Папа писал: «Прискорбно слышать, что Ариэлла подавлена, но это и не удивительно, учитывая все, что ей пришлось перенести за этот год. Исчезновение местной девочки достойно сожаления, причем не только для ее семьи, но и для нашей».
Мне понравилось это «нашей».
«Поскольку к расследованию подключилось ФБР, я не вернусь, как планировал, — писал он. — Но образование Ари нельзя бесконечно оставлять в подвешенном состоянии. Ее нынешние настроения, несомненно, отражают степень скуки не менее, чем потрясение от недавних событий. Предлагаю нам безотлагательно заняться поисками вариантов для продолжения ее образования. Она более чем готова к колледжу, а перемена места пойдет ей на пользу».
На этом моменте я читать перестала. Я вовсе не была уверена, что готова к колледжу. Но позволила себе представить, каково было бы начать новую жизнь на новом месте. Это могло быть увлекательно. Даже здорово.
Тогда-то я и решила, что хватит с меня тоски. Привела она лишь к тому, что родители забеспокоились, а я заскучала.
Мае работала в одной из новых комнат наверху, окрашивая стены в бледно-бирюзовый цвет с серебристым отливом. Она сказала, что да, Рафаэль планировал вернуться в следующем месяце и что она предупредила его об интересе, проявляемом ко мне ФБР.
Она протянула мне кисть.
— Займись-ка углами.
— Мне нравится этот цвет, — сказала я. — Как он называется?
— Индийский океан. Пышное имя для простой голубой краски.
— Но подходящее. — Я окунула кисть в банку, затем стряхнула лишнюю краску. — Похоже на цвет далекого океана.
Она улыбнулась.
— Приятно снова слышать твой голос.
— Я прочла папино письмо к тебе, — созналась я, водя кистью по внутреннему углу стены.
— Знаю. — Она набрала побольше краски на валик.
Она оставила его, чтобы я прочла, догадалась я. Мамы — коварнейшие существа.
Некоторое время мы красили.

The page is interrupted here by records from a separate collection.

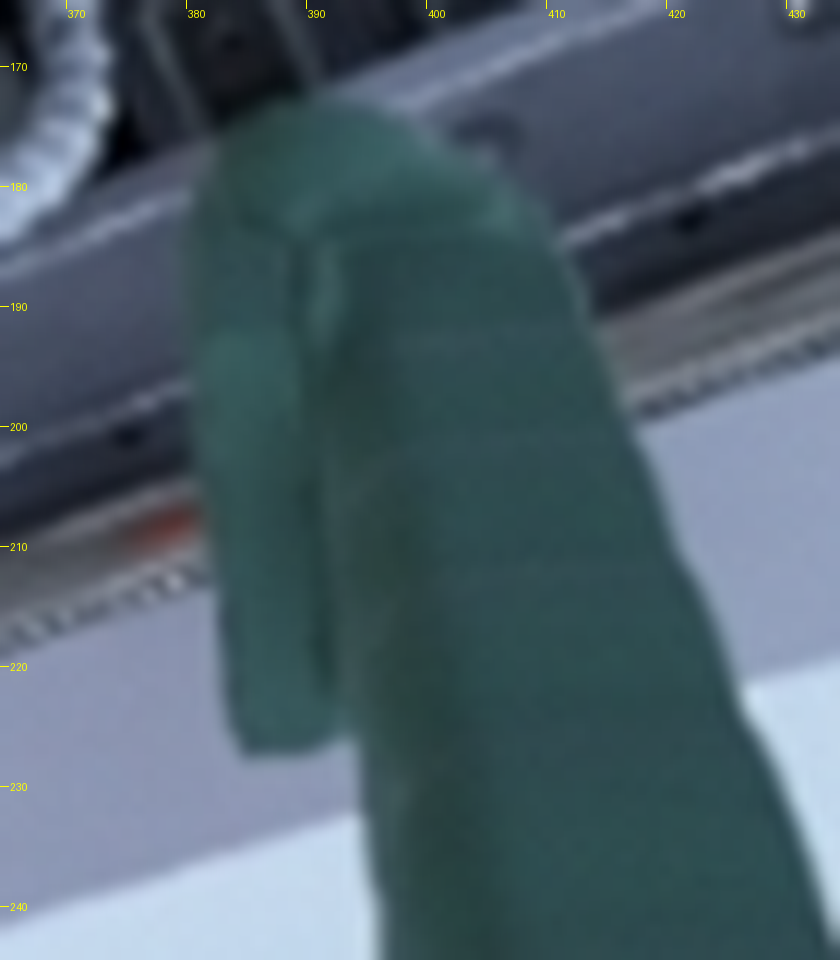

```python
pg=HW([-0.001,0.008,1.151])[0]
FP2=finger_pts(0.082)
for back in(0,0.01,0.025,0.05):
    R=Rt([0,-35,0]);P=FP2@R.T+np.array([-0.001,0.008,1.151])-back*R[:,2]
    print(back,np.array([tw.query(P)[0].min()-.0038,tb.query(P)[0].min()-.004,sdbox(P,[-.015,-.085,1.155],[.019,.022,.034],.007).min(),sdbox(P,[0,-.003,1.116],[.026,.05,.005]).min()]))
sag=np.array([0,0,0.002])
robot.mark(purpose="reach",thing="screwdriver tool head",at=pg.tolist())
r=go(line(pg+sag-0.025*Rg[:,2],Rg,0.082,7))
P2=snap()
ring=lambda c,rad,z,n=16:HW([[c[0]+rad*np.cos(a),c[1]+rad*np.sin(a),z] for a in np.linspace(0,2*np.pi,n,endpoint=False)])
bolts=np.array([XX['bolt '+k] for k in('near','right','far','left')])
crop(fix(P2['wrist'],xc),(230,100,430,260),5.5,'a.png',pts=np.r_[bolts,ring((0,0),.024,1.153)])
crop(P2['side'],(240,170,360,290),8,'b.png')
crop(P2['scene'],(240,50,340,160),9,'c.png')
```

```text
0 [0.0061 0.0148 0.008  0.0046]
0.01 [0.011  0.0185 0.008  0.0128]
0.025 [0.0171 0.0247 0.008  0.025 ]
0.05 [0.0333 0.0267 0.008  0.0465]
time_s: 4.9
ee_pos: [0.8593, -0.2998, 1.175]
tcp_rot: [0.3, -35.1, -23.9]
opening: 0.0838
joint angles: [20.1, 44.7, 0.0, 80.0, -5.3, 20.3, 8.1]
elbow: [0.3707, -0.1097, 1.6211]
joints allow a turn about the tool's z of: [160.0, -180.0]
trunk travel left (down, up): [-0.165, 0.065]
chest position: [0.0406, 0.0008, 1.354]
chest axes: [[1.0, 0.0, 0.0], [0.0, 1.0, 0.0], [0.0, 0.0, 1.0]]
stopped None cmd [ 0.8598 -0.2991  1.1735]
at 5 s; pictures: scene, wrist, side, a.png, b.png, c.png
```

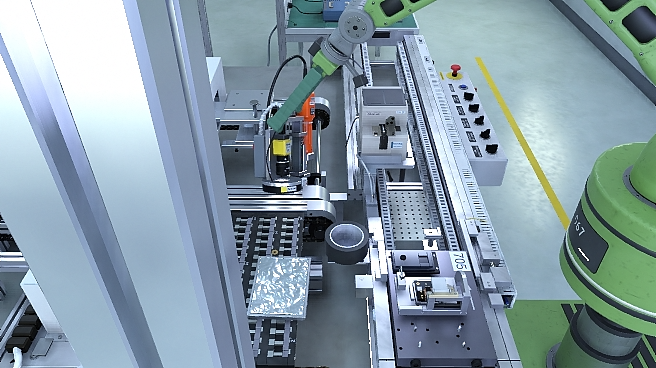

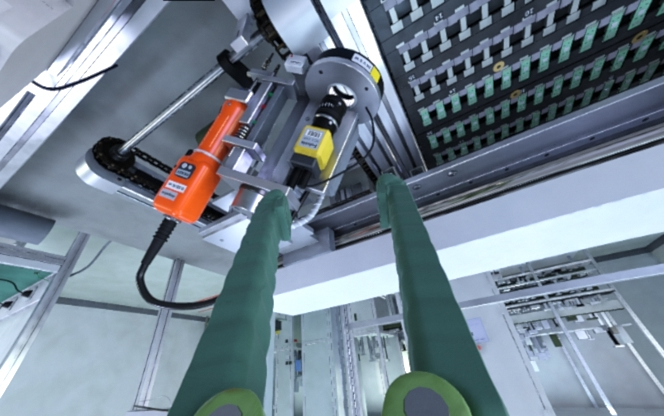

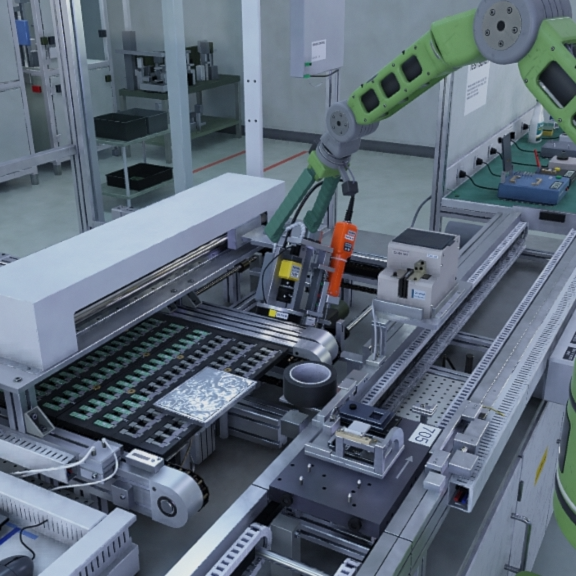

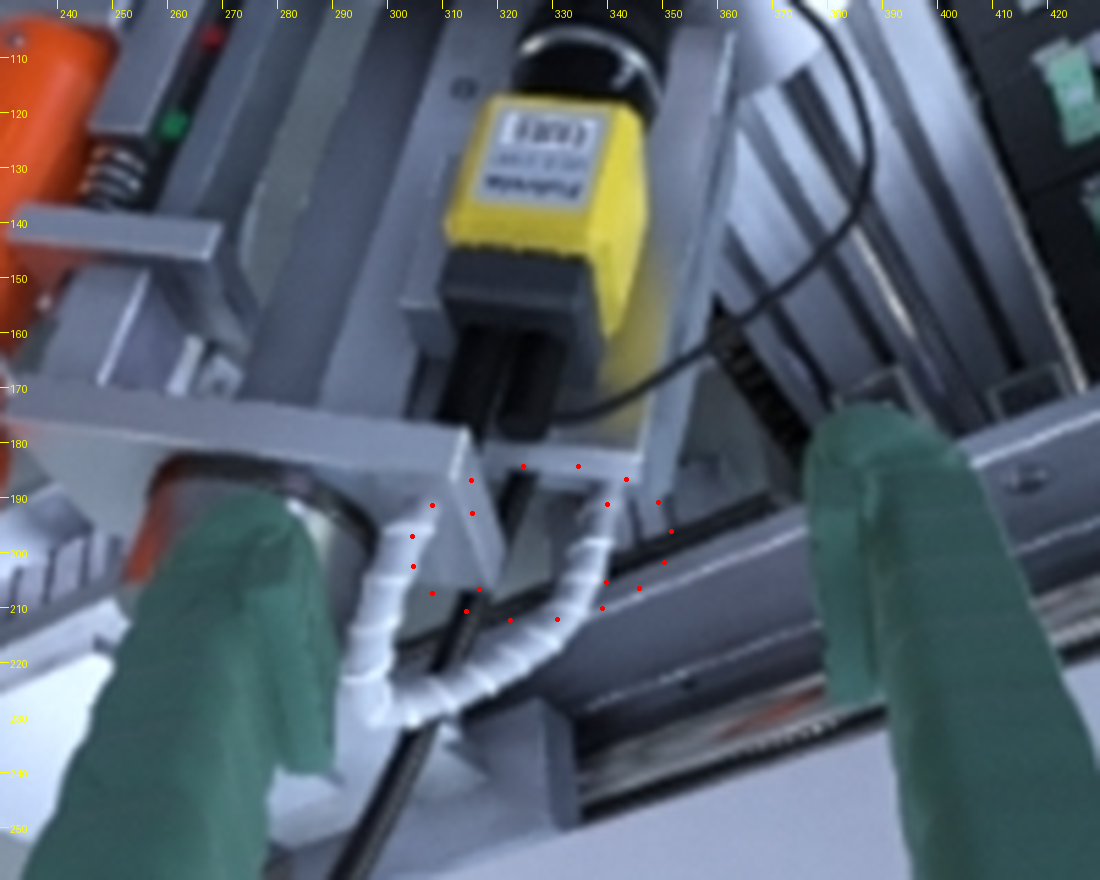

Окна были открыты, и солоноватый бриз, смешанный с запахом свежей краски, казался сигналом к новым начинаниям.
— По-твоему, я готова к колледжу? — Мой тон сполна отражал терзавшие меня сомнения.
— Не уверена. — Она закончила две стены и начала третью. — Думаю, попытаться стоит.
Когда агент Бартон в следующий раз позвонил, его уже ждала Дашай. Она встретила его у ворот в облегающем темно-красном платье и с распущенными волнистыми волосами. Из кухонного окна мы с мае наблюдали, как она беседует с Бартоном, неторопливо направляясь к дому.
— Да она с ним флиртует! — сказала я.
— Она хочет, чтобы он помог ей разыскать Беннета. — В голосе мае звучали неодобрение и понимание одновременно. — Говорит, у нее есть план. А когда у Дашай есть план, может случиться что угодно.
— Хорошее что угодно?
— Стремительное. И некоторые вещи в процессе поломаются.
Мы наблюдали за Дашай и Бартоном, и внезапно мне пришла на ум дикая фантазия: Дашай сделает Бартона одним из нас и все наши беды кончатся. Но я понимала, что это невозможно.
Позже в тот день я получила электронное сообщение от Рут. Обычно я не получала персональной почты, только новостные рассылки о музыке и книгах. Увидев ее имя на экране ноутбука, я едва не отпрянула — как если бы она собственной персоной появилась у меня в комнате — и впервые задумалась над собственной реакцией. Почему она меня так раздражает? Не является ли она частью моей юнгианской тени?